Mr. Akshay H. Bohara

Bohara Impex (Airjet Weaving Division), Ichalkaranji, INDIA

ABSTRACT

As it is well known, power consumption due to compressed air is the main disadvantage of Air jet loom when compared to rapier and projectile looms. This is making air jet less preferable where energy cost is the problem, despite their high production speeds. Studies which have been taken to reduce them, included manufacturing of different parts i.e. Researches have been taken place on the manufacturing levels. But, we decided to reduce the consumption of air which may be due to some wrong settings, ignorance, etc. Without any investment which can give profits to the mill by reducing the consumption of air. A decrease of air consumption by 18% was accomplished in a weaving mill by just changing the process parameters consisting mainly the blowing time of nozzles. By improving work practices i.e. by implementing KAIZEN we could save the compressed air. 
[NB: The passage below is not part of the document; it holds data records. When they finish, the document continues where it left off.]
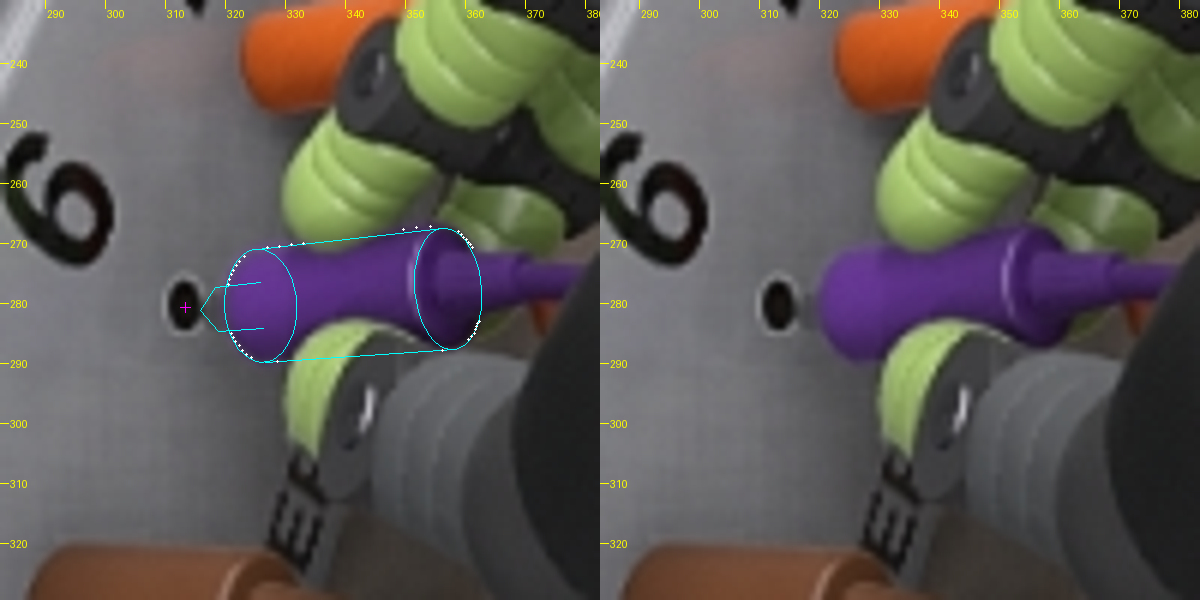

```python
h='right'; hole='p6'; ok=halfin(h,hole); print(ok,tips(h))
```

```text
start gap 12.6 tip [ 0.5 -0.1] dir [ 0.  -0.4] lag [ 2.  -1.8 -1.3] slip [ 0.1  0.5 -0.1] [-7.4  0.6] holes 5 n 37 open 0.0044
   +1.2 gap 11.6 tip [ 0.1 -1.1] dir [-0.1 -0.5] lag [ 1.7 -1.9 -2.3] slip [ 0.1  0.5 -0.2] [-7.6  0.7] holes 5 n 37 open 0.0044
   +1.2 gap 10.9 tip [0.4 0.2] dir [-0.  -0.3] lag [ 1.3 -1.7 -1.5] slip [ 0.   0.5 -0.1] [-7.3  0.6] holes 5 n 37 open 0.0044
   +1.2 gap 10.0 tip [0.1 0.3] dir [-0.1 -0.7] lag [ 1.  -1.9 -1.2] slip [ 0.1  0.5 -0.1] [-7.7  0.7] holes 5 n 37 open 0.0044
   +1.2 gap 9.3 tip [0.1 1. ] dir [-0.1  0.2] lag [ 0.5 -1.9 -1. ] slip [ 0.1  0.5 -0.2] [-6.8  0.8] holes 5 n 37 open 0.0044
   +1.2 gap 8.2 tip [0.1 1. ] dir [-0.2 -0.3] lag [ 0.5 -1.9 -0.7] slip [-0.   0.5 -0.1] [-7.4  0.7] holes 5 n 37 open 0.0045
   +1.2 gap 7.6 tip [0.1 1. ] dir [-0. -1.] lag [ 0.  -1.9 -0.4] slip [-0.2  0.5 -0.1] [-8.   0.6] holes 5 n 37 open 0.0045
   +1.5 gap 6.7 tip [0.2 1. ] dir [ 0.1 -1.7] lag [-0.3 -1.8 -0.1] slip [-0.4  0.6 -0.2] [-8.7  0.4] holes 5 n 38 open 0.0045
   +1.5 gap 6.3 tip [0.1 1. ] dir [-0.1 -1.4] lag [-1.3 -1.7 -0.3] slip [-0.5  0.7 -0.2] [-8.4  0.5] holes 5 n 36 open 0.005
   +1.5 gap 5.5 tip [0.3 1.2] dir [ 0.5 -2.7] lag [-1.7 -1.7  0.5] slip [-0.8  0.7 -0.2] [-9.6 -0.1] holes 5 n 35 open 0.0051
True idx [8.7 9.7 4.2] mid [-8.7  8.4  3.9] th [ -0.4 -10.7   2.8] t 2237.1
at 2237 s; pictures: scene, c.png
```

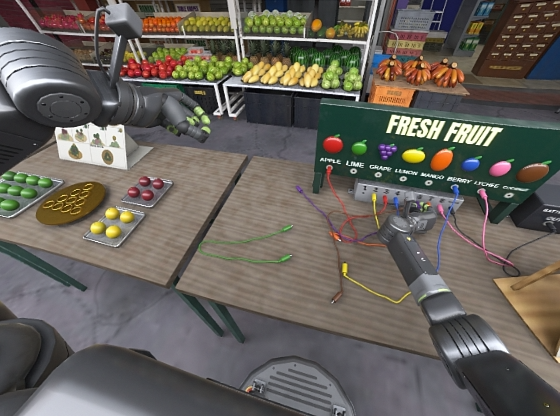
1. Introduction to Air Jet Weaving

For the weft insertion mechanisms of air jet looms, the profile reeds with sub-nozzle systems are the most advantageous in terms of improving high speed weaving and wider cloth width. Not only the airflow from the main nozzle and sub-nozzles but also the airflow in the weft passage is closely related to the flying state of the yarn at the time of weft insertion in this system. In order to manufacture high quality textiles with air jet looms, it is necessary to establish optimum weaving conditions. These conditions include the supply air pressure and air injection timing for the main nozzle and sub-nozzles according to the kind of well yarn. Energy saving is the most important of the technical subjects related to air jet looms today. 
Research about the improvement in performance of main nozzles and sub-nozzles, which plays an important role for weft insertion, has been performed by various researchers. Although some effort has been made to improve the efficiency of compressed air usage, the effort has not been uniform. There is still a critical need to understand the energy loss or consumption in filtration, distribution and machine usage in the textile industry. Due to technical barriers, reducing energy consumption by compressed air systems has been viewed as a complicated task. 
Optimization of Air Consumption of AirJet Weaving Machine
Optimization of Air Consumption of AirJet Weaving Machine
Intensive efforts have been made by researchers and air –jet loom makers to overcome this problem and achieve a dramatic reduction in air consumption without any decrease in loom performance and fabric quality, but due to faulty mill practices and ignored settings, air consumed by looms is on higher side. So, our project aims to reduce the air consumption significantly, by optimizing some loom parameters. These parameters, includes mainly the relay nozzles because they consume 80% of the compressed air produced.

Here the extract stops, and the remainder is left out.